Under the Ordinance, an employer cannot discriminate or retaliate against employees for exercising or attempting to exercise their sick-time rights. The guidelines add additional specificity to the law’s anti-retaliation protections and explain that employers are prohibited from transferring, demoting, discharging, suspending, reducing hours, or directly threatening such actions when employees exercise protected rights. The guidelines also explain that actual or attempted participation in investigations or proceedings under the law, and otherwise exercising protected rights, are protected actions.
The guidelines provide other examples of retaliation:
- Considering sick-time use in performance reviews or setting wages.
- Disciplining or terminating employees for sick time use.
- Reporting or threatening to report an employee or an employee’s family member to law enforcement in connection with sick-time use.
- Discouraging or denying sick-time requests.
The guidelines expressly note that the anti-retaliation protections do not prevent an employer from taking reasonable action (e.g., discipline) when an employee’s use of sick time is not for a covered purpose.
Finally, the guidelines expand upon a provision in the Ordinance that prohibits employers from counting sick time as an absence under any absence control policy that may lead to discipline or other adverse actions unless an employee does not provide proper notice to use sick leave. Specifically, the rules say employers cannot establish a point system in which employees receive points for using sick time and, after receiving a specific number of points, the employer terminates the employee.

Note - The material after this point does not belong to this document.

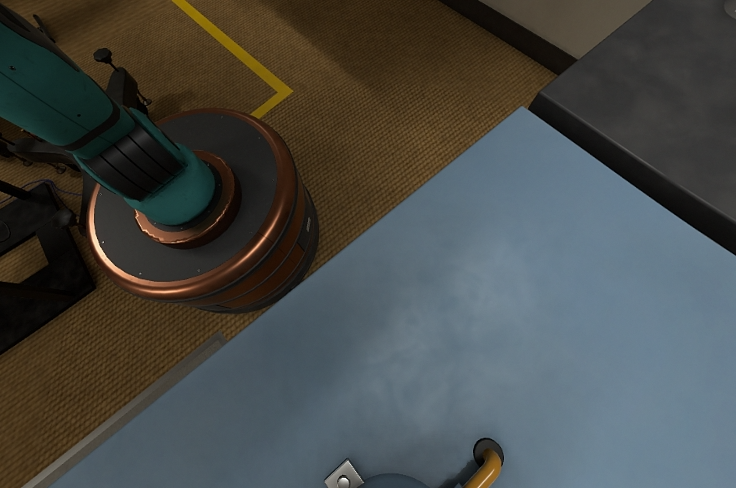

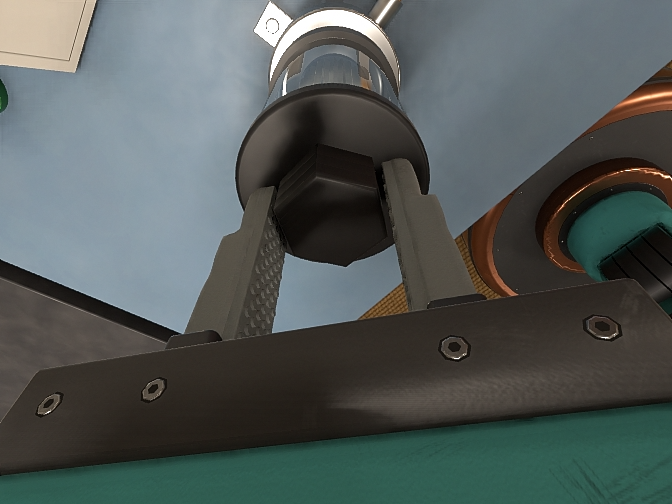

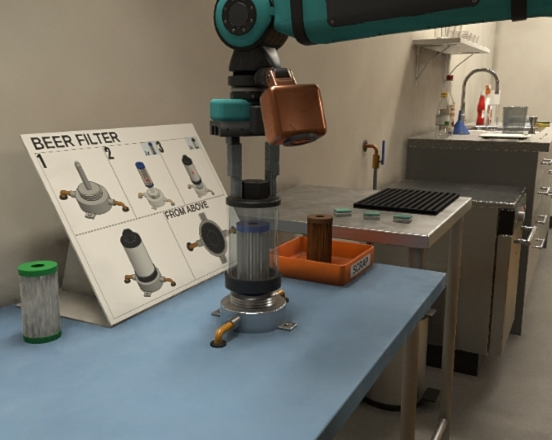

What Can Employers Do To Prepare?
Employers can prepare by taking one or more of these actions:
- Review the Ordinance and guidelines to understand their obligations.

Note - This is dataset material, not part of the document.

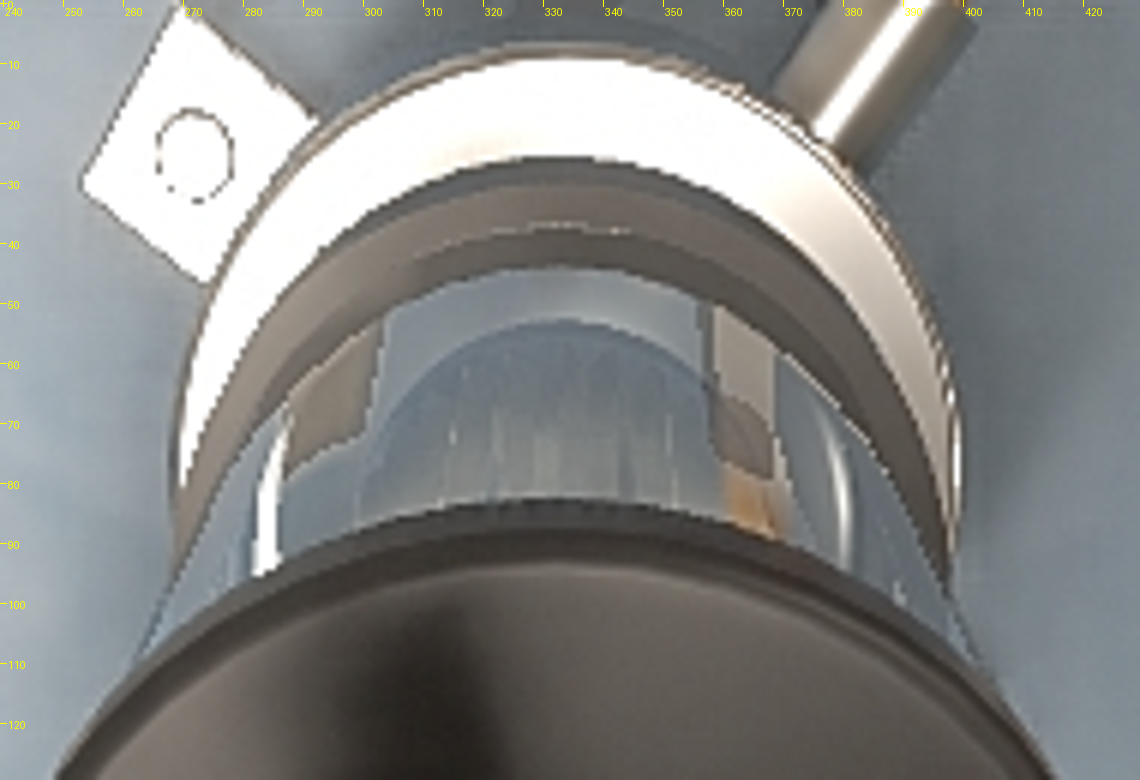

- Decide whether to adopt a separate paid sick leave bank or to ensure that their existing paid sick time, vacation, and/or PTO policies and procedures meet the Ordinance’s strict requirements regarding accrual, use, and conditions placed on leave.
- Decide whether they will use the regular calendar year for sick time or another 12-month period (and ensure employees know what year is being used).
- Prepare notices and determine whether they will be provided in a handbook or in other ways.
- Consider creating acknowledgment forms to guard against claims that notice was not provided.
- Ensure timekeeping, payroll, and benefits systems will enable them to comply with the law’s recordkeeping requirements.
- Ensure that the required notice is posted and provided to employees by March 15, 2020.
1 To learn about the Ordinance's requirements, see Mark T. Phillis and Allison R. Brown, Pittsburgh City Council Approves Amended Paid Sick Leave Bill, Littler Insight (Aug. 6, 2015).
2 See Mark Phillis and Sebastian Chilco, Pennsylvania Supreme Court Upholds Pittsburgh's Authority to Enact Paid Sick Leave Ordinance, Revives "Dead" Law, Littler ASAP (July 18, 2019).